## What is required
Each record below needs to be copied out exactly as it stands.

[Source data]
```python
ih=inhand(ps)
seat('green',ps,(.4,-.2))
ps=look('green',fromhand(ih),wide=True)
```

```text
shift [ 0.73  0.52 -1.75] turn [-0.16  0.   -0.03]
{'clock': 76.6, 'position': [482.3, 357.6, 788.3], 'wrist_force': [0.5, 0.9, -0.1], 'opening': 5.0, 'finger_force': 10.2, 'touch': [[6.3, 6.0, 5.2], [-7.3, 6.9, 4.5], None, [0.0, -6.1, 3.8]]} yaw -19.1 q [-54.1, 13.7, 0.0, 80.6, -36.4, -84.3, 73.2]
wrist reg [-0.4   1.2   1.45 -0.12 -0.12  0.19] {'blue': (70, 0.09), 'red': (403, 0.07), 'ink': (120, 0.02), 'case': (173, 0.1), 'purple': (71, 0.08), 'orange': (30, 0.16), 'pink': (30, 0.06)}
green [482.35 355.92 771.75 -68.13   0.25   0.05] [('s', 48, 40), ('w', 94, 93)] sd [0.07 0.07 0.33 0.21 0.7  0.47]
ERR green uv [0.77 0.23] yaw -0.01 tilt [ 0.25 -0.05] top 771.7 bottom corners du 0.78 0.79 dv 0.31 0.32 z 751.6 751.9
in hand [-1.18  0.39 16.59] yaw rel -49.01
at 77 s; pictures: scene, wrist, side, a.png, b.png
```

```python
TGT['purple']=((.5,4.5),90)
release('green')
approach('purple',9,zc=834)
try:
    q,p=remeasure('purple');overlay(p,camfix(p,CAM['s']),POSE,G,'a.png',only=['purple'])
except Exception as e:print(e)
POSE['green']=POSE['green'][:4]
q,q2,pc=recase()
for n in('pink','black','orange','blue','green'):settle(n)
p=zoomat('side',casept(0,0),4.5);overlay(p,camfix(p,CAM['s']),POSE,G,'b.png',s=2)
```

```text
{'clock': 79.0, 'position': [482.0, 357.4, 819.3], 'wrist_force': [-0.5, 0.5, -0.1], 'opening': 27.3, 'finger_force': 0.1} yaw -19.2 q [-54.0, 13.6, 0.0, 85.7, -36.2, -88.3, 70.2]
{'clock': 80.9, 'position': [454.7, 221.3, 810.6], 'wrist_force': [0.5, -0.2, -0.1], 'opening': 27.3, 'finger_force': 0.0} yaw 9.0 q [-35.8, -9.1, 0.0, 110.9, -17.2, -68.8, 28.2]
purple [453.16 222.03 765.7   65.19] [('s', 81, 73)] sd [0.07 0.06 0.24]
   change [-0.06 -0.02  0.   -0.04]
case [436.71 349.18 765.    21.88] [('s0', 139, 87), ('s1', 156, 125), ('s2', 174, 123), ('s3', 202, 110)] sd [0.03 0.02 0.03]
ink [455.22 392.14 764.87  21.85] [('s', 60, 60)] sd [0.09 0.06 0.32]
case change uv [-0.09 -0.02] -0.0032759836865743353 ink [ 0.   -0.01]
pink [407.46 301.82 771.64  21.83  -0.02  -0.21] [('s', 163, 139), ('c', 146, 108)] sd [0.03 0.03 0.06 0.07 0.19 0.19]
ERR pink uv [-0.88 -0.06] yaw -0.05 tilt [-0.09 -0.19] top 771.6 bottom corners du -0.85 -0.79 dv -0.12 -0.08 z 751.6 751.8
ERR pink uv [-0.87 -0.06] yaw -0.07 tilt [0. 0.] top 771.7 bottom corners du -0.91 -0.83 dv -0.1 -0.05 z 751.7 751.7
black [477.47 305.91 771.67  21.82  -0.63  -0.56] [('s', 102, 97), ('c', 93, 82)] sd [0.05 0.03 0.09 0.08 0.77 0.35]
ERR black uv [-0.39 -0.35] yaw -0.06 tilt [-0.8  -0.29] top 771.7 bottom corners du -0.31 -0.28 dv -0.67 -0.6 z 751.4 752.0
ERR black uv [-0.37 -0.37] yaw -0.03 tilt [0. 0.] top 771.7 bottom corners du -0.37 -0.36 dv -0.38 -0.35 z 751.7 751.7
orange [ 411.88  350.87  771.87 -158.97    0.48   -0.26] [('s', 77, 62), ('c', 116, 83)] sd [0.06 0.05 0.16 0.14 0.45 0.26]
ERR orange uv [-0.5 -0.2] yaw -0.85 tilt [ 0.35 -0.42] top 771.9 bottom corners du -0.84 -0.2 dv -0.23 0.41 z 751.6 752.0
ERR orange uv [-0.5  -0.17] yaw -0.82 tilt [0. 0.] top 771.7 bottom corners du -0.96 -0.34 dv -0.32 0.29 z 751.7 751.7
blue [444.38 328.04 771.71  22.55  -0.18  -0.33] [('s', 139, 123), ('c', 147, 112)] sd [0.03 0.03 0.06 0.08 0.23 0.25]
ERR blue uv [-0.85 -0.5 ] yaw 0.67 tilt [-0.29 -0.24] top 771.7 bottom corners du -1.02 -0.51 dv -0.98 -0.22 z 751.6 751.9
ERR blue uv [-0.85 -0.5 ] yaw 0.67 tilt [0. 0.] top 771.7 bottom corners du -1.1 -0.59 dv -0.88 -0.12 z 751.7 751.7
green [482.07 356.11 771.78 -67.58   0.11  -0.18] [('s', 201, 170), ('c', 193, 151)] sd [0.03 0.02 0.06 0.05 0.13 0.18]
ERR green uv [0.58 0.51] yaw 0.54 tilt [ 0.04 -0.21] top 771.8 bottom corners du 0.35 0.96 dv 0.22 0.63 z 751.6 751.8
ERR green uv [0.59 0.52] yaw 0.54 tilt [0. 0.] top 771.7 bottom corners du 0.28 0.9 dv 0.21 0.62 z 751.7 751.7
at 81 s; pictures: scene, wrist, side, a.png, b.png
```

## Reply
```python
ih=inhand(ps)
seat('green',ps,(.4,-.2))
ps=look('green',fromhand(ih),wide=True)
```

```text
shift [ 0.73  0.52 -1.75] turn [-0.16  0.   -0.03]
{'clock': 76.6, 'position': [482.3, 357.6, 788.3], 'wrist_force': [0.5, 0.9, -0.1], 'opening': 5.0, 'finger_force': 10.2, 'touch': [[6.3, 6.0, 5.2], [-7.3, 6.9, 4.5], None, [0.0, -6.1, 3.8]]} yaw -19.1 q [-54.1, 13.7, 0.0, 80.6, -36.4, -84.3, 73.2]
wrist reg [-0.4   1.2   1.45 -0.12 -0.12  0.19] {'blue': (70, 0.09), 'red': (403, 0.07), 'ink': (120, 0.02), 'case': (173, 0.1), 'purple': (71, 0.08), 'orange': (30, 0.16), 'pink': (30, 0.06)}
green [482.35 355.92 771.75 -68.13   0.25   0.05] [('s', 48, 40), ('w', 94, 93)] sd [0.07 0.07 0.33 0.21 0.7  0.47]
ERR green uv [0.77 0.23] yaw -0.01 tilt [ 0.25 -0.05] top 771.7 bottom corners du 0.78 0.79 dv 0.31 0.32 z 751.6 751.9
in hand [-1.18  0.39 16.59] yaw rel -49.01
at 77 s; pictures: scene, wrist, side, a.png, b.png
```

```python
TGT['purple']=((.5,4.5),90)
release('green')
approach('purple',9,zc=834)
try:
    q,p=remeasure('purple');overlay(p,camfix(p,CAM['s']),POSE,G,'a.png',only=['purple'])
except Exception as e:print(e)
POSE['green']=POSE['green'][:4]
q,q2,pc=recase()
for n in('pink','black','orange','blue','green'):settle(n)
p=zoomat('side',casept(0,0),4.5);overlay(p,camfix(p,CAM['s']),POSE,G,'b.png',s=2)
```

```text
{'clock': 79.0, 'position': [482.0, 357.4, 819.3], 'wrist_force': [-0.5, 0.5, -0.1], 'opening': 27.3, 'finger_force': 0.1} yaw -19.2 q [-54.0, 13.6, 0.0, 85.7, -36.2, -88.3, 70.2]
{'clock': 80.9, 'position': [454.7, 221.3, 810.6], 'wrist_force': [0.5, -0.2, -0.1], 'opening': 27.3, 'finger_force': 0.0} yaw 9.0 q [-35.8, -9.1, 0.0, 110.9, -17.2, -68.8, 28.2]
purple [453.16 222.03 765.7   65.19] [('s', 81, 73)] sd [0.07 0.06 0.24]
   change [-0.06 -0.02  0.   -0.04]
case [436.71 349.18 765.    21.88] [('s0', 139, 87), ('s1', 156, 125), ('s2', 174, 123), ('s3', 202, 110)] sd [0.03 0.02 0.03]
ink [455.22 392.14 764.87  21.85] [('s', 60, 60)] sd [0.09 0.06 0.32]
case change uv [-0.09 -0.02] -0.0032759836865743353 ink [ 0.   -0.01]
pink [407.46 301.82 771.64  21.83  -0.02  -0.21] [('s', 163, 139), ('c', 146, 108)] sd [0.03 0.03 0.06 0.07 0.19 0.19]
ERR pink uv [-0.88 -0.06] yaw -0.05 tilt [-0.09 -0.19] top 771.6 bottom corners du -0.85 -0.79 dv -0.12 -0.08 z 751.6 751.8
ERR pink uv [-0.87 -0.06] yaw -0.07 tilt [0. 0.] top 771.7 bottom corners du -0.91 -0.83 dv -0.1 -0.05 z 751.7 751.7
black [477.47 305.91 771.67  21.82  -0.63  -0.56] [('s', 102, 97), ('c', 93, 82)] sd [0.05 0.03 0.09 0.08 0.77 0.35]
ERR black uv [-0.39 -0.35] yaw -0.06 tilt [-0.8  -0.29] top 771.7 bottom corners du -0.31 -0.28 dv -0.67 -0.6 z 751.4 752.0
ERR black uv [-0.37 -0.37] yaw -0.03 tilt [0. 0.] top 771.7 bottom corners du -0.37 -0.36 dv -0.38 -0.35 z 751.7 751.7
orange [ 411.88  350.87  771.87 -158.97    0.48   -0.26] [('s', 77, 62), ('c', 116, 83)] sd [0.06 0.05 0.16 0.14 0.45 0.26]
ERR orange uv [-0.5 -0.2] yaw -0.85 tilt [ 0.35 -0.42] top 771.9 bottom corners du -0.84 -0.2 dv -0.23 0.41 z 751.6 752.0
ERR orange uv [-0.5  -0.17] yaw -0.82 tilt [0. 0.] top 771.7 bottom corners du -0.96 -0.34 dv -0.32 0.29 z 751.7 751.7
blue [444.38 328.04 771.71  22.55  -0.18  -0.33] [('s', 139, 123), ('c', 147, 112)] sd [0.03 0.03 0.06 0.08 0.23 0.25]
ERR blue uv [-0.85 -0.5 ] yaw 0.67 tilt [-0.29 -0.24] top 771.7 bottom corners du -1.02 -0.51 dv -0.98 -0.22 z 751.6 751.9
ERR blue uv [-0.85 -0.5 ] yaw 0.67 tilt [0. 0.] top 771.7 bottom corners du -1.1 -0.59 dv -0.88 -0.12 z 751.7 751.7
green [482.07 356.11 771.78 -67.58   0.11  -0.18] [('s', 201, 170), ('c', 193, 151)] sd [0.03 0.02 0.06 0.05 0.13 0.18]
ERR green uv [0.58 0.51] yaw 0.54 tilt [ 0.04 -0.21] top 771.8 bottom corners du 0.35 0.96 dv 0.22 0.63 z 751.6 751.8
ERR green uv [0.59 0.52] yaw 0.54 tilt [0. 0.] top 771.7 bottom corners du 0.28 0.9 dv 0.21 0.62 z 751.7 751.7
at 81 s; pictures: scene, wrist, side, a.png, b.png
```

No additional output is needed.